L’età pensionabile e le generazioni future

di Luciano Messori

L’attuale dibattito sull’opportunità di dar seguito all’innalzamento dell’età pensionabile previsto dalla normativa vigente in conseguenza dell’aumento della speranza di vita degli italiani rilevato dall’ISTAT ha il difetto di non tenere in sufficiente considerazione alcuni fatti importanti.

Per confrontarsi in modo serio sul tema delle pensioni occorre per prima cosa ricordare che il nostro è un sistema pensionistico a ripartizione. Come noto, questo vuol dire che i contributi previdenziali versati dai lavoratori in attività sono utilizzati per pagare le pensioni di chi in quel momento è già a riposo. Le pensioni di questi lavoratori saranno poi pagate utilizzando i contributi previdenziali versati da chi lavorerà quando loro saranno in pensione, e cosi via.

Si tratta di un sistema la cui sostenibilità si basa sul presupposto che il rapporto tra la numerosità delle generazioni in età lavorativa e quella degli anziani in pensione sia sufficientemente elevato da permettere di pagare le pensioni a questi ultimi senza generare un peso insopportabile sui lavoratori.

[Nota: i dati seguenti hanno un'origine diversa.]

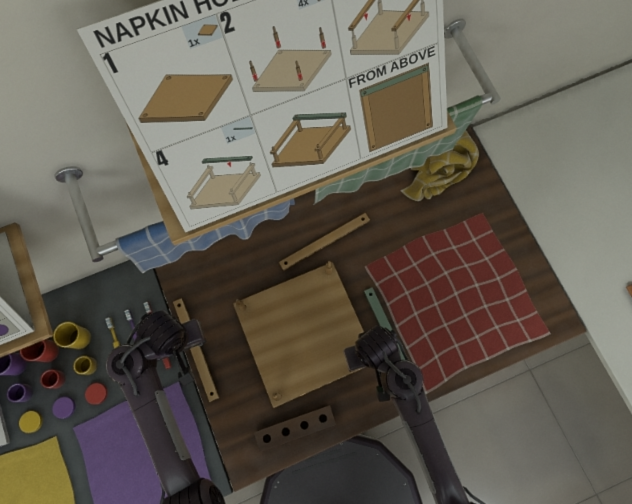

Un indicatore di questo rapporto può essere identificato nell’indice di dipendenza senile della popolazione, che rappresenta il numero di anziani di 65 o più anni per ogni 100 individui di età compresa tra 15 e 64 anni (quindi almeno potenzialmente in età lavorativa).

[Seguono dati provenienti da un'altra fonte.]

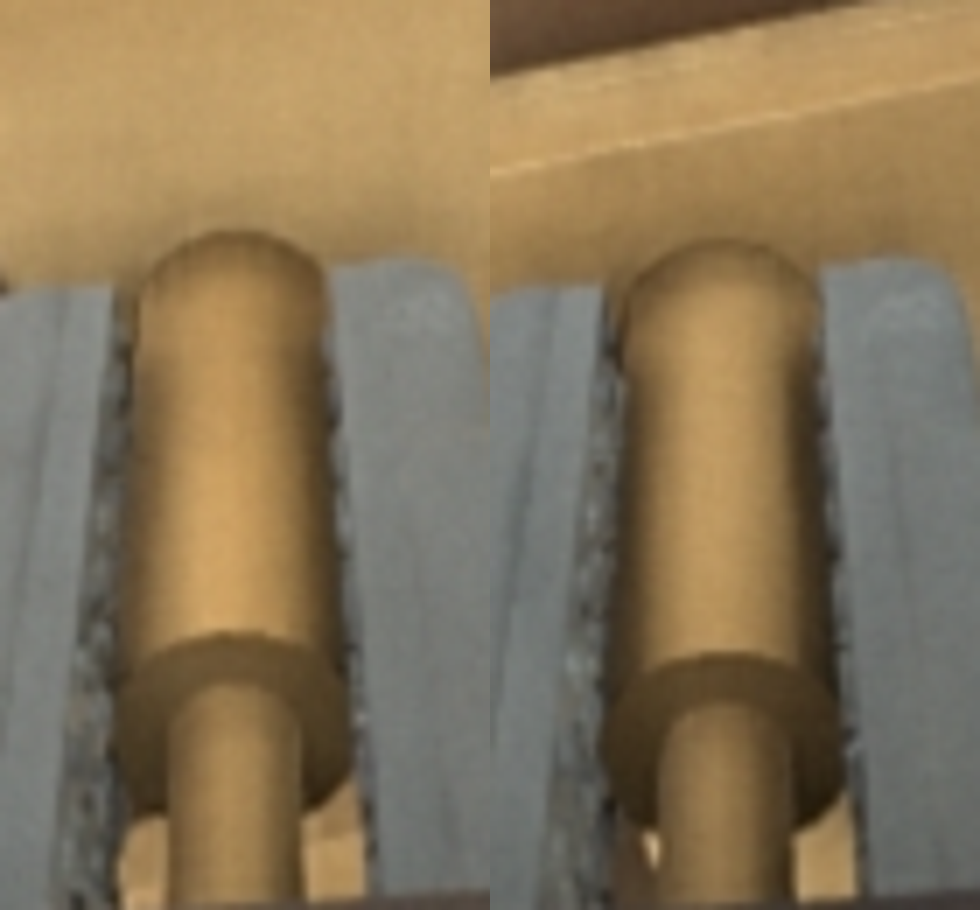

Nel 1974, quindi all’epoca in cui il governo Rumor varò il famoso DPR 1092 (quello che istituì le cosi dette baby pensioni) l’indice di dipendenza senile della popolazione italiana era pari a 18,3. Questo vuol dire che per ogni 100 individui di età compresa tra 15 e 64 anni esistevano 18,3 anziani di 65 o più anni.

All’inizio del 2017 l’indice di dipendenza senile della popolazione italiana era salito a 34,8. Tra il 1974 e il 2017 nel nostro paese il numero di anziani per ogni 100 persone in età lavorativa risulta quindi quasi raddoppiato. La tendenza per il futuro è di un ulteriore aumento di questo indicatore.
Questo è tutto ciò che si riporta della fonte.